Mayor Nutter vetoed a bill that would have gradually reduced parking taxes from 20 percent to 17 percent, arguing that it would cost the city too much at time when it is struggling to raise revenues.
Councilman Jim Kenney, who had introduced the bill, said he would not try to override the veto because he did not think he had enough votes. The bill originally passed Philadelphia City Council 12 to 5, but Kenney said he believed the mayor had since convinced some council members to change their minds.
Kenney said he didn't agree with the mayor's reasoning. The bill would not take effect until 2014, he said, and would reduce the tax gradually - by one percentage point a year for three years.

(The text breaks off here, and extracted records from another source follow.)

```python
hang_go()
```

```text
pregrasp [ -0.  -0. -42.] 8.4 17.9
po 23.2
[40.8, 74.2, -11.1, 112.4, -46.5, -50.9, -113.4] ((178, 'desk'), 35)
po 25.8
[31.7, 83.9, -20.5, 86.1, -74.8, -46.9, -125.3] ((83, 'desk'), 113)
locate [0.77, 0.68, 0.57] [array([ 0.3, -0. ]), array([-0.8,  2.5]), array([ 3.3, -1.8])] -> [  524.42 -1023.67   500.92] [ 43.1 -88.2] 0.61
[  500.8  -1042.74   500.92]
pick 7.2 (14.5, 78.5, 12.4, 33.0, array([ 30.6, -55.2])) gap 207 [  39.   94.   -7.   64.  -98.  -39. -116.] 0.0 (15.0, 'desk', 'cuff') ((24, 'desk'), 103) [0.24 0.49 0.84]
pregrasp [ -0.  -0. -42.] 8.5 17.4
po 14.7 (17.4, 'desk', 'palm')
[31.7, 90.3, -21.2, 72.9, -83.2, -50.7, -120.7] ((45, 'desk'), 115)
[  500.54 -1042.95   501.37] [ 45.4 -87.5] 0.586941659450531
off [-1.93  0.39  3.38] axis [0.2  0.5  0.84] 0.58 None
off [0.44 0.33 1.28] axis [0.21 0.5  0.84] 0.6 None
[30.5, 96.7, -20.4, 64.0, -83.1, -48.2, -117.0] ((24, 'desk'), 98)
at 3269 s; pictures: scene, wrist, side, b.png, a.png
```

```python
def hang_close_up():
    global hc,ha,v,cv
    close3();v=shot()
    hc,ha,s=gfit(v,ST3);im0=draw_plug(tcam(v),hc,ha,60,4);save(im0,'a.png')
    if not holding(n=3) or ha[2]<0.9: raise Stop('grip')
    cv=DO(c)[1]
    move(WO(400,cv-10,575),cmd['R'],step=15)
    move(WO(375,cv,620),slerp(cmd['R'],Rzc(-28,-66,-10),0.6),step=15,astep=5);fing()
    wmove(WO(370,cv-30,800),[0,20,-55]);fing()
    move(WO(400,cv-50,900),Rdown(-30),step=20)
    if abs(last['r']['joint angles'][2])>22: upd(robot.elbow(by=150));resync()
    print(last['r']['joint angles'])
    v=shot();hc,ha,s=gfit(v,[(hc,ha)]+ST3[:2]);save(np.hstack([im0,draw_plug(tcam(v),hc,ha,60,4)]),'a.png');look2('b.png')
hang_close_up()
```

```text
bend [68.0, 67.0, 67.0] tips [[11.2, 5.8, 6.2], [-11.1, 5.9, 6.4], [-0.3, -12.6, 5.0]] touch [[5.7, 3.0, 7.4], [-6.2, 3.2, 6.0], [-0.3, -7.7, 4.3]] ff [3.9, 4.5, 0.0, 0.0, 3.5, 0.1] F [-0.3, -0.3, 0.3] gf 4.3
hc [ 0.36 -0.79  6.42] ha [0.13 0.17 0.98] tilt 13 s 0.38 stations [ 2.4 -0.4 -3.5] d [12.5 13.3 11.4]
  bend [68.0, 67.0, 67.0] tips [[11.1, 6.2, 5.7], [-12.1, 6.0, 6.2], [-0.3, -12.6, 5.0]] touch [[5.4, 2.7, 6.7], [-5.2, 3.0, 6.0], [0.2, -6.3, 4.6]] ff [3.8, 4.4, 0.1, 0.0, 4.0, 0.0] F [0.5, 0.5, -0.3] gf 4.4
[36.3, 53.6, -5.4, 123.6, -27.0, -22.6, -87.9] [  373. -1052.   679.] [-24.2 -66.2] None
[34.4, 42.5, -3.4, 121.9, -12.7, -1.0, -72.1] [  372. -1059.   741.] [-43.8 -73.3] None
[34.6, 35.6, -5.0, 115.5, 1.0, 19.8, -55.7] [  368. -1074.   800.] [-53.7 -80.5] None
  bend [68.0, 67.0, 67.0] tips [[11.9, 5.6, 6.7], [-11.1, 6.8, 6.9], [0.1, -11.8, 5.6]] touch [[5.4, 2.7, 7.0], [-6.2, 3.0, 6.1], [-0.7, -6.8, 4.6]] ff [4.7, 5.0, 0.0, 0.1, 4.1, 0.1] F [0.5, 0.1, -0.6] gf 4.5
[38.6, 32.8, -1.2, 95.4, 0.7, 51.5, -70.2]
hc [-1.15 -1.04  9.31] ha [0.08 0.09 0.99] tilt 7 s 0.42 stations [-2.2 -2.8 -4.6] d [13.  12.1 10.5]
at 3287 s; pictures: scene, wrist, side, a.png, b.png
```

Kenney's promise to revisit reducing the tax in January, when Council will have several members, elicited an unusually passionate response from Councilman Brian O'Neill.
"(The parking) industry does not bring tears to my eyes at all," O'Neill said, noting that he would prefer to see property taxes, which were raised twice recently, reduced instead.
Kenney countered that the parking industry was paying the higher property taxes, too, prompting O'Neill to reply that the industry "absolutely gouges people that come into this city and can't find a meter."
Kenney, a Democrat, later said he believed O'Neill, a Republican, was simply angry about the redistricting bill council passed in September that added many Democratic voters to O'Neill's district. Kenney and Councilman Frank DiCicco were the architects of the redistricting bill.
"It was about a bad bill and bad policy and had nothing to do with redistricting," O'Neill said.